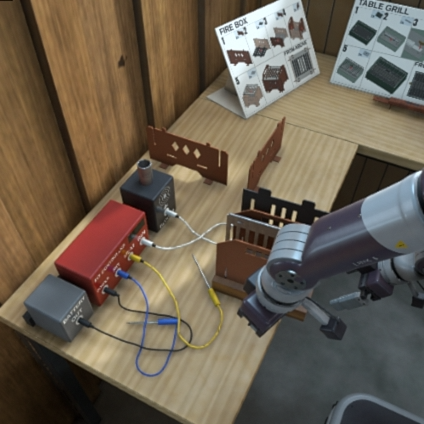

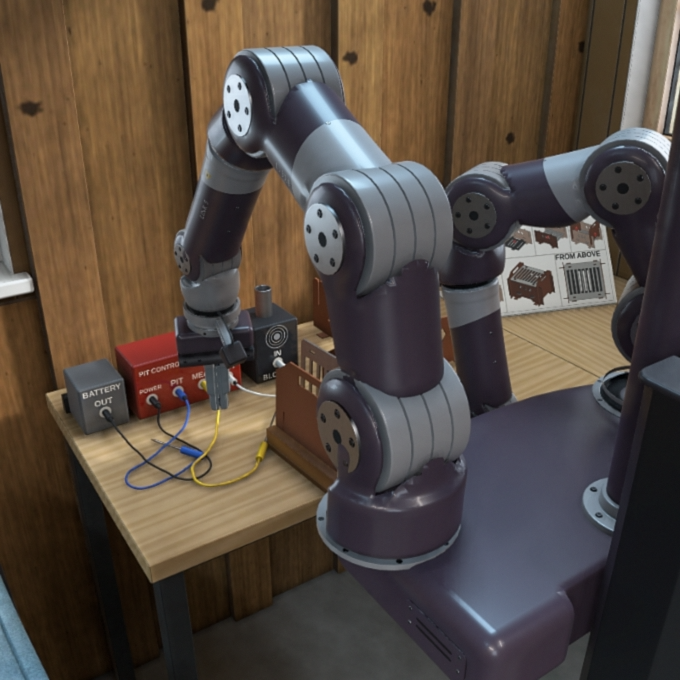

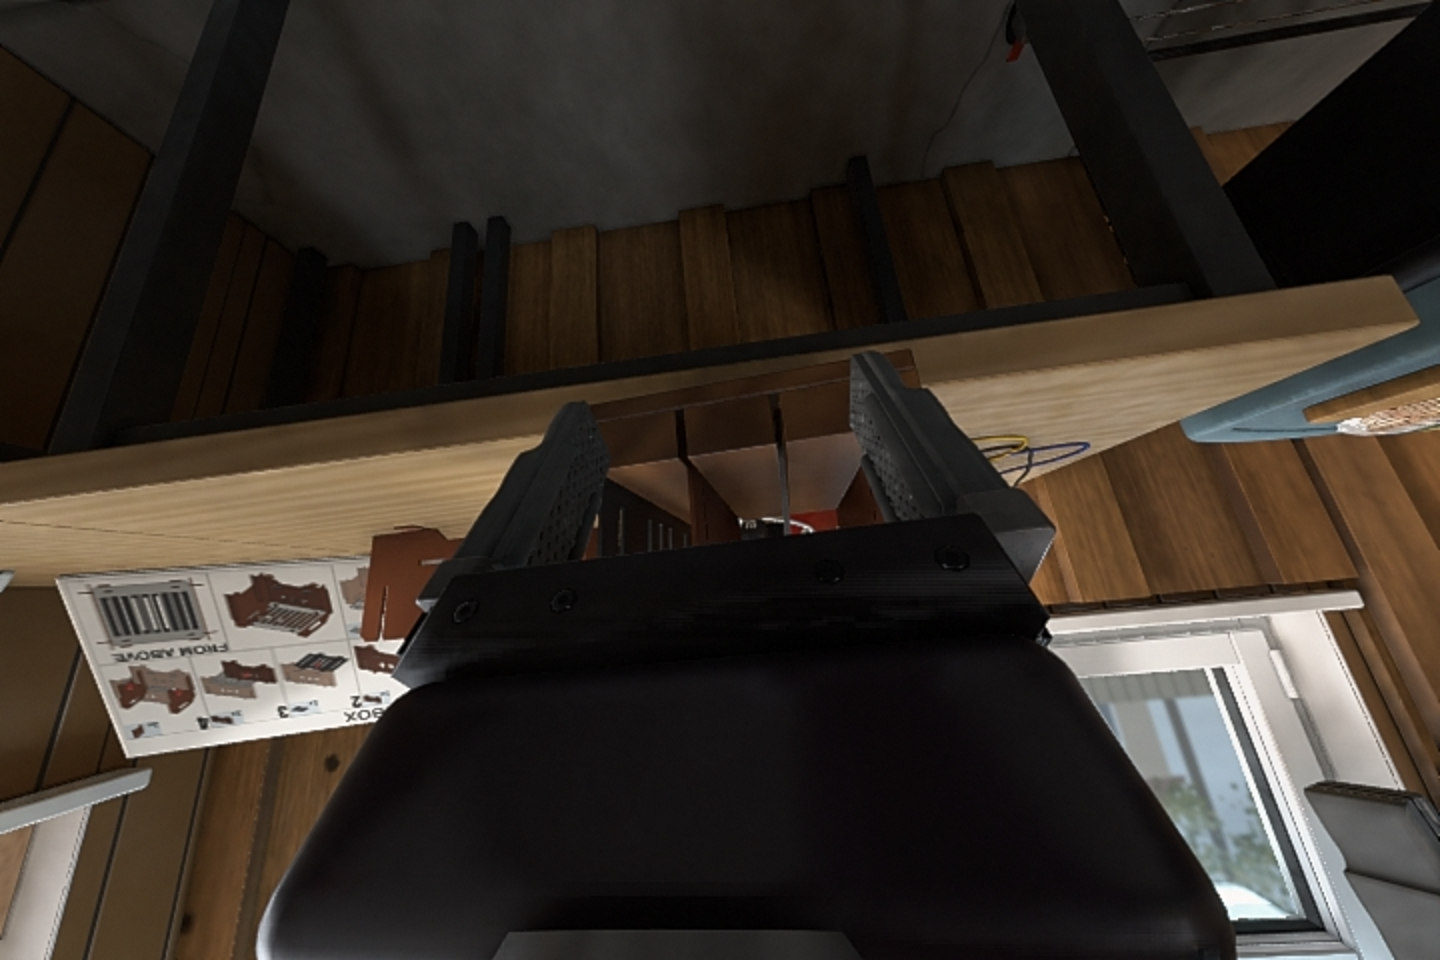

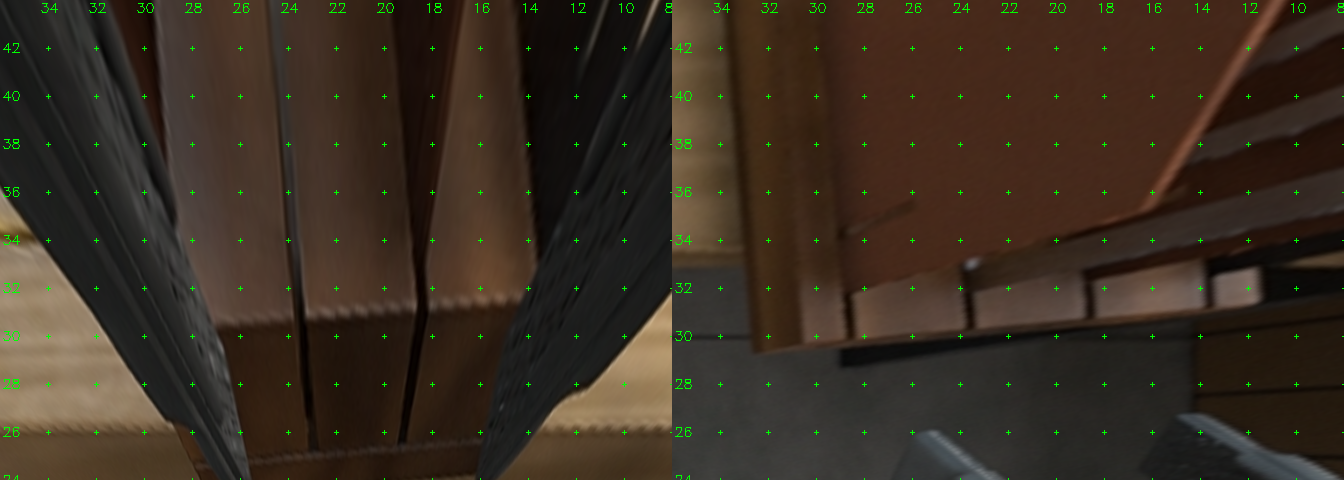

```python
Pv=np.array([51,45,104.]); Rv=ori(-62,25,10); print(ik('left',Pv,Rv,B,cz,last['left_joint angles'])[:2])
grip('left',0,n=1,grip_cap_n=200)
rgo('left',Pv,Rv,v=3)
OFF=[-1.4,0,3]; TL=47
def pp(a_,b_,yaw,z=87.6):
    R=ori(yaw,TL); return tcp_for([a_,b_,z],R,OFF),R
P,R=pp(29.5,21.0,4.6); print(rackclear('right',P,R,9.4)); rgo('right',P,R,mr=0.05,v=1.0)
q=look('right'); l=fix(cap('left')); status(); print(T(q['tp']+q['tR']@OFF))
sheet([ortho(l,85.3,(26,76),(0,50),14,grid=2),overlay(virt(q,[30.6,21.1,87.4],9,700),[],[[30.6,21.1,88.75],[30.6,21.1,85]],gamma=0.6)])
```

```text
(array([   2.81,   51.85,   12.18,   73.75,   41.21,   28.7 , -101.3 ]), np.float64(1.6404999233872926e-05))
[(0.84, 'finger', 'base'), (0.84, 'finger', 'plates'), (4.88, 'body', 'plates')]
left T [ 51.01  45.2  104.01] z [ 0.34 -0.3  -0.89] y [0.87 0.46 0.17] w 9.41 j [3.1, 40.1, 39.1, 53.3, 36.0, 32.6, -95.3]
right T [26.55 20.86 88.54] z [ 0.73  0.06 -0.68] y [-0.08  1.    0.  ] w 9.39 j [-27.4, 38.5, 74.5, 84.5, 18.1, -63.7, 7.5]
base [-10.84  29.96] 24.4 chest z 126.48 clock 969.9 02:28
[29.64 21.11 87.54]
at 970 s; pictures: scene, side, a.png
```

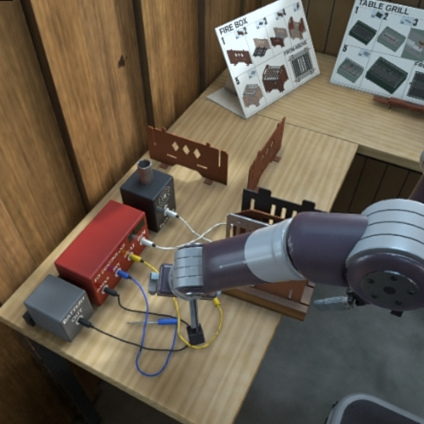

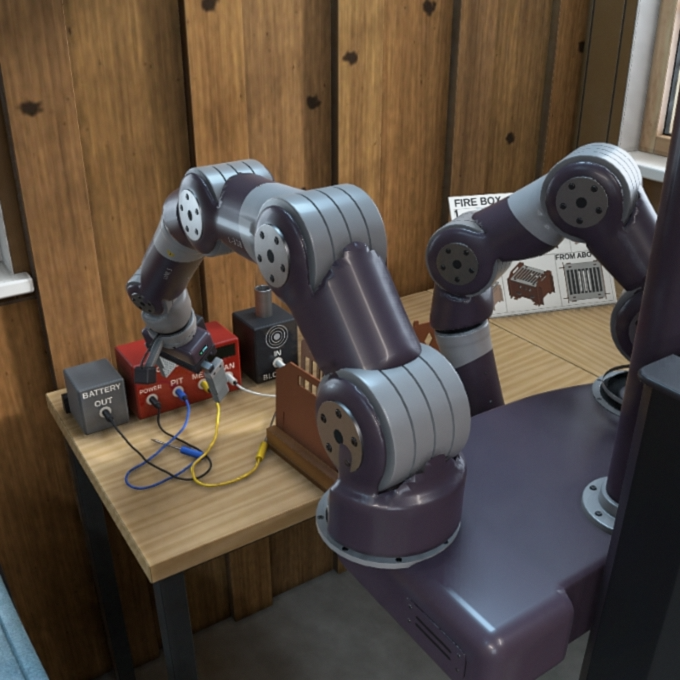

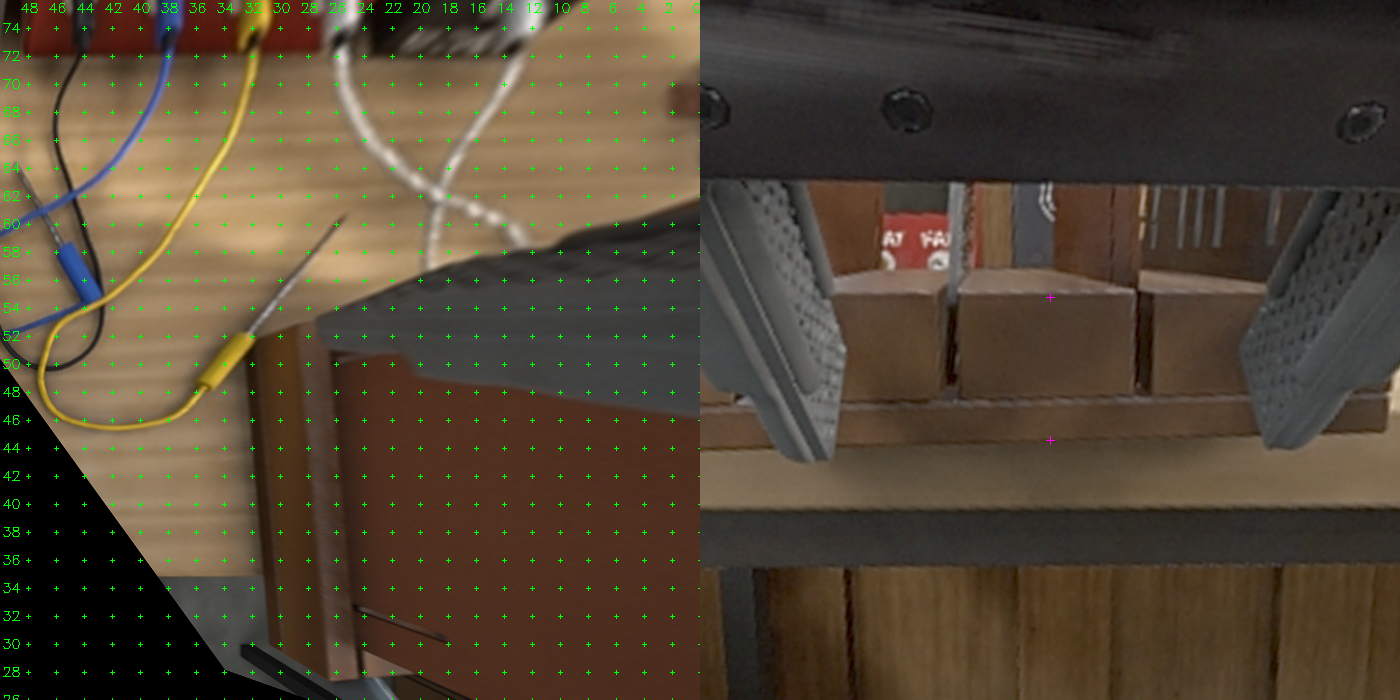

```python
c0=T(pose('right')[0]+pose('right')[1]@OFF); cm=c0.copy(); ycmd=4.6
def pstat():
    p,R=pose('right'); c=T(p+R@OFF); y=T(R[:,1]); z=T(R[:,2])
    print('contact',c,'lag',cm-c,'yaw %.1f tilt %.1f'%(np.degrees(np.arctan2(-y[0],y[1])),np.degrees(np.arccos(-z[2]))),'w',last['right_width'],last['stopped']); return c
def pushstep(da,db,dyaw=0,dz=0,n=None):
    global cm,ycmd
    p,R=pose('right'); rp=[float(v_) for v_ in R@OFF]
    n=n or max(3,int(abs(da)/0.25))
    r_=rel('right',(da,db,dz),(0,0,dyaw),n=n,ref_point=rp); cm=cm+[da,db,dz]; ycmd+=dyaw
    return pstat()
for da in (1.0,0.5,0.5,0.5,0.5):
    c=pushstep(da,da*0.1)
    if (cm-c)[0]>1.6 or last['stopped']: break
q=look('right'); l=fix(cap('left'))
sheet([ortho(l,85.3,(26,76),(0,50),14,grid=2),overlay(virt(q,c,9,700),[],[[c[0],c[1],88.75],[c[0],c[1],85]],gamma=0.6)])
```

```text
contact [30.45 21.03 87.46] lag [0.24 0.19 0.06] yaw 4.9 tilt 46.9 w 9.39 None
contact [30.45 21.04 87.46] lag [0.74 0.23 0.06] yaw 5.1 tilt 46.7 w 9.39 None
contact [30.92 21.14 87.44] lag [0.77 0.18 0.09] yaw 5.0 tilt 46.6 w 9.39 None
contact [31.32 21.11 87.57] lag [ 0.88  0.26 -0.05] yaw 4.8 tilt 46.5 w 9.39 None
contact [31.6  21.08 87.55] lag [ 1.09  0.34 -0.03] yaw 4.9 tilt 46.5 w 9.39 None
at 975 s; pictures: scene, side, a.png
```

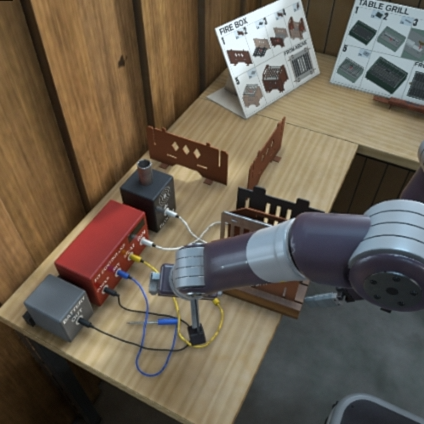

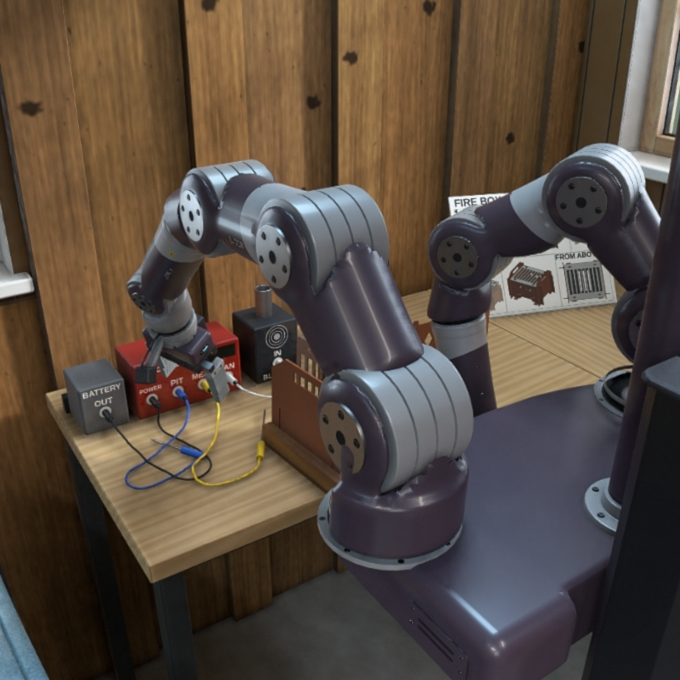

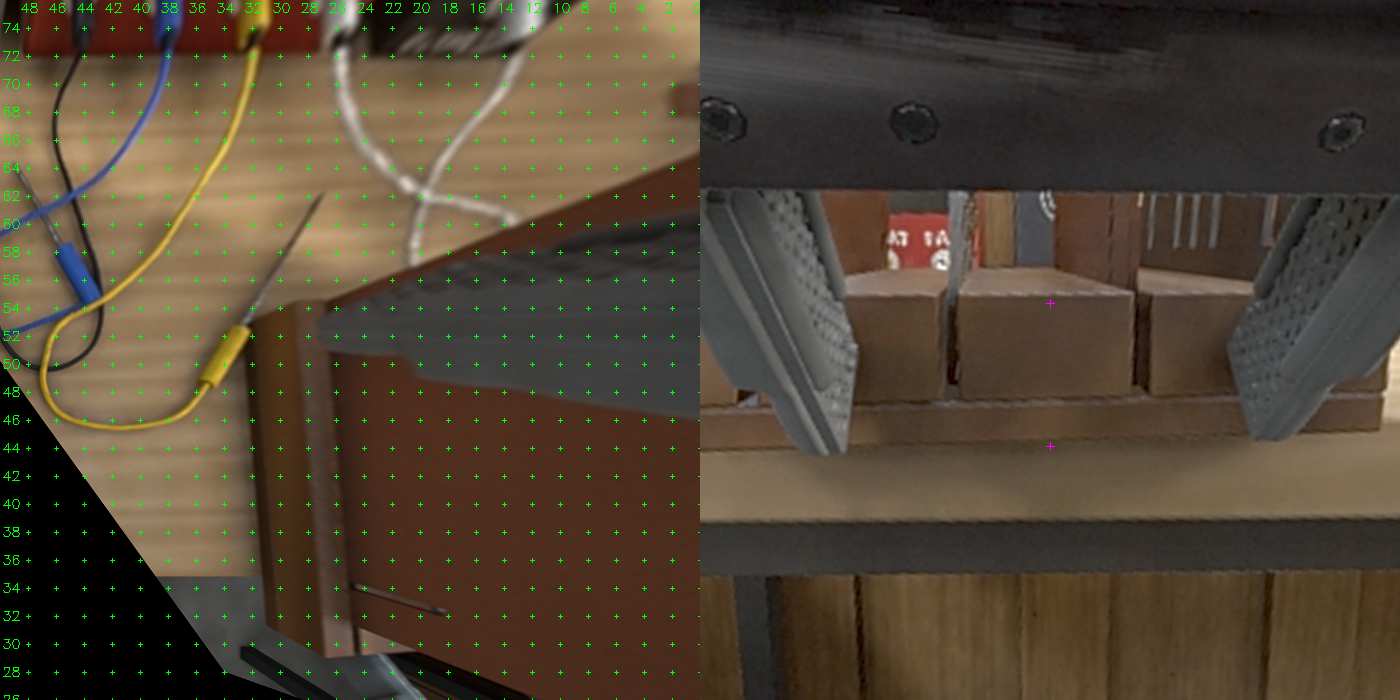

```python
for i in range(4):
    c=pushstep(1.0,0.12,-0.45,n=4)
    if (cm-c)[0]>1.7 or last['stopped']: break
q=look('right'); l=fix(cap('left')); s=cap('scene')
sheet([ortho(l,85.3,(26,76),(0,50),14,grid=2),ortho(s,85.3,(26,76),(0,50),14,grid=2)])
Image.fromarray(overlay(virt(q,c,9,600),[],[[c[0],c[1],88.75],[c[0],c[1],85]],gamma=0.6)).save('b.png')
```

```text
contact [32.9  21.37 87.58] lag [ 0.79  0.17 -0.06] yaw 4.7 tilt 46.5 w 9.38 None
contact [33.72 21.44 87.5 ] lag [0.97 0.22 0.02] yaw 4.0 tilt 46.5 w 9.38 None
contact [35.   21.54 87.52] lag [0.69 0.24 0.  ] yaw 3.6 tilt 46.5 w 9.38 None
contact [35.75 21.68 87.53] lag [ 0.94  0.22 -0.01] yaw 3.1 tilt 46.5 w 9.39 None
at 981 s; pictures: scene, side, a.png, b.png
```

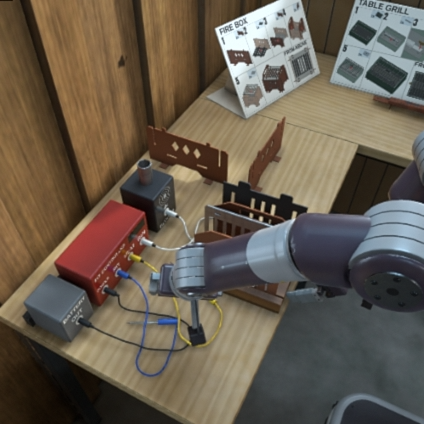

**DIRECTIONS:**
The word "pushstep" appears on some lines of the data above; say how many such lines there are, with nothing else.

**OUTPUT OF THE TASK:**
3